The Peterborough Examiner

Millennial­s ready for the future

- ELIZABETH SARGEANT Elizabeth Sargeant is an Adam Scott student working in The Examiner newsroom on a co-op placement.

I was born before the DVD player. My earliest memory of operating any type of technology was manually turning on the television when I was four. I played outside until I was 10. I read from real books, not from iPads and I was frequently told “no.”

I’m a millennial child and I believe that the stereotype that children of the late 20 century and early 21st were coddled, sheltered and always got what they want is completely absurd. Was I given a spoonful of castor oil if I didn’t eat everything on my plate? No. But that doesn’t mean I was not discipline­d as a child, despite what previous generation­s may believe.

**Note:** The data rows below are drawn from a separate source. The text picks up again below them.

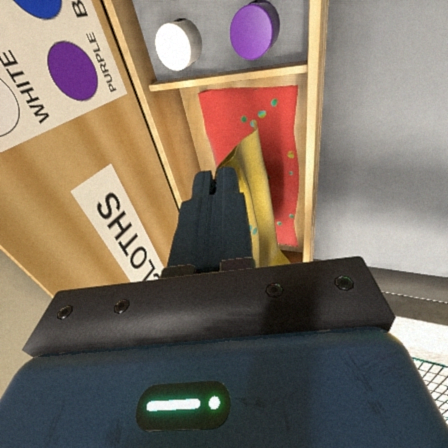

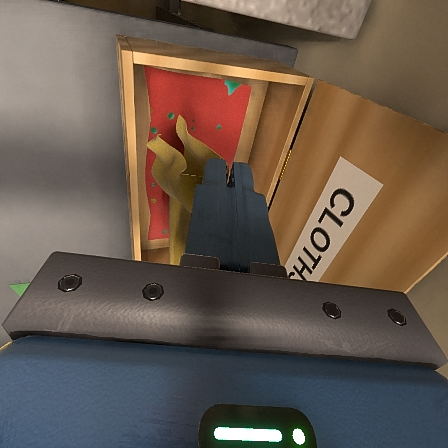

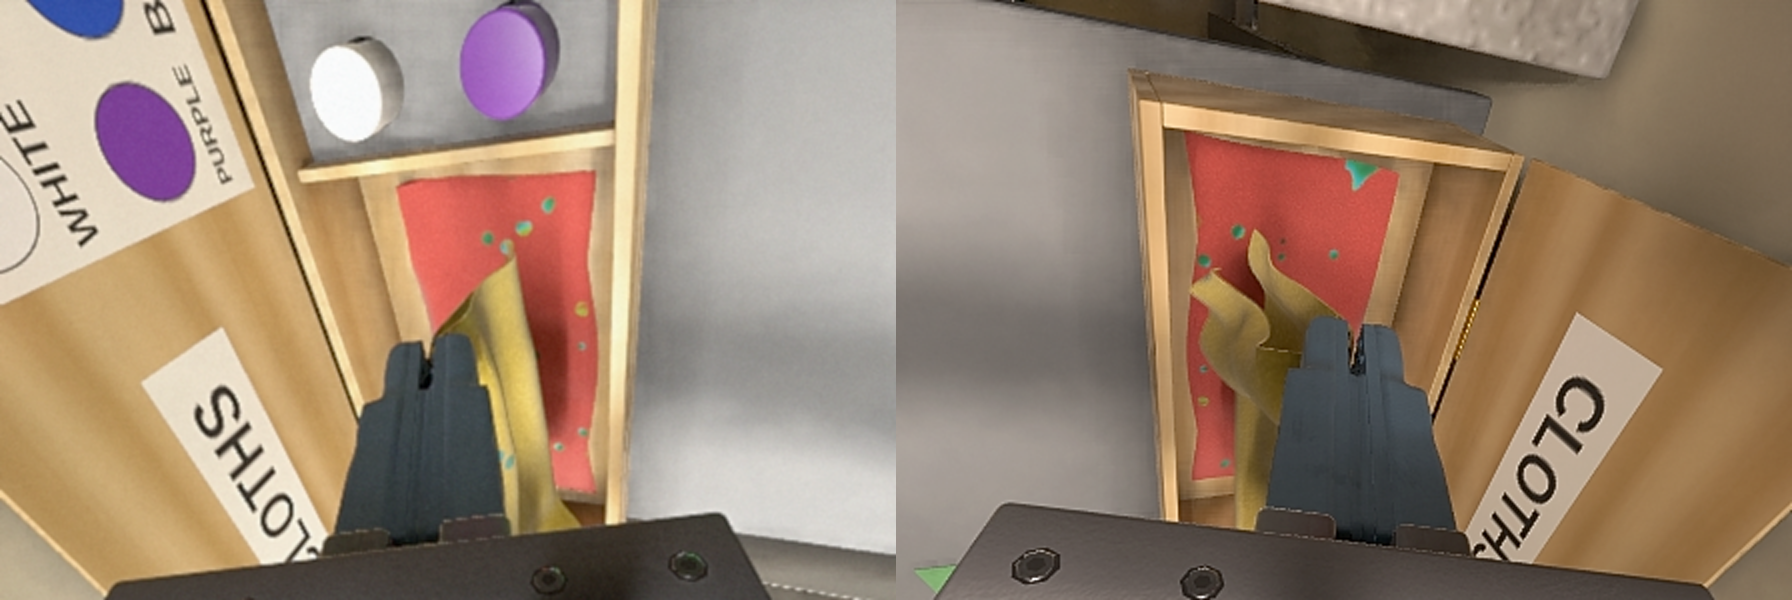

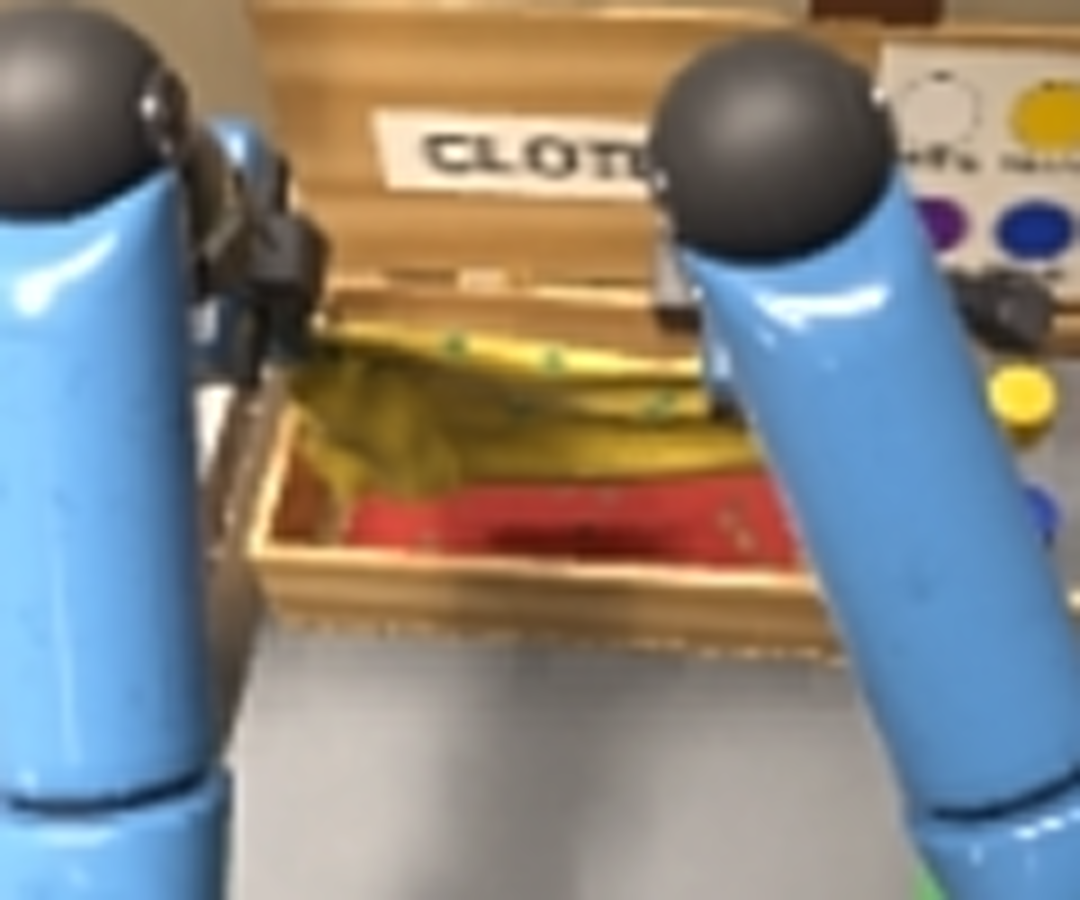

A millennial is someone born in between 1984 and 2004 and raised under the influence of technology. In many articles, TedTalks and research done on this generation in attempts to explain millennial­s, this generation is portrayed as the adult-children of the earth. Unable to accept the word “no,” desperate to find a vegan latte and glutenfree croissant from some local cafe without hearing the phrases “yes, I eat meat,” or “I don’t think I agree with you there.”

But I would like to argue that millennial­s are helping, not hurting the little blue-green planet we call home and are actually just trying to clean up some of the messes previous generation­s have left behind.

The word “millennial” has been tossed around since the 1970s. It was first written in an article in the New York Times and has been in use ever since. Millennial­s are famous for their openness towards gender identity, sexualitie­s, etc. and their “sensitivit­y” towards pieces of literature and certain words. What I would like to argue is that we are, in a way, quite insensitiv­e in comparison to the people before us.

Older generation­s refused to sit next people of colour on the bus. They would burn records that had rock music on it. They turned up their noses at the idea of women in the workforce and now get touchy when a topic such as climate change is brought up. Millennial­s are not scared or sensitive towards change, instead they embrace it.

Many people have always distrusted the generation that follows them. “They’re progressiv­e.” “They’re immoral.” “They’re lazy.” It is not uncommon. People have always been scared of change. When Elvis Presley began making music and gained a large following of teens, people got scared. When young people started growing their hair long in protest of Vietnam, people got scared. It isn’t truly a matter of a generation­al gap but the difference of opinion on an ever-evolving culture.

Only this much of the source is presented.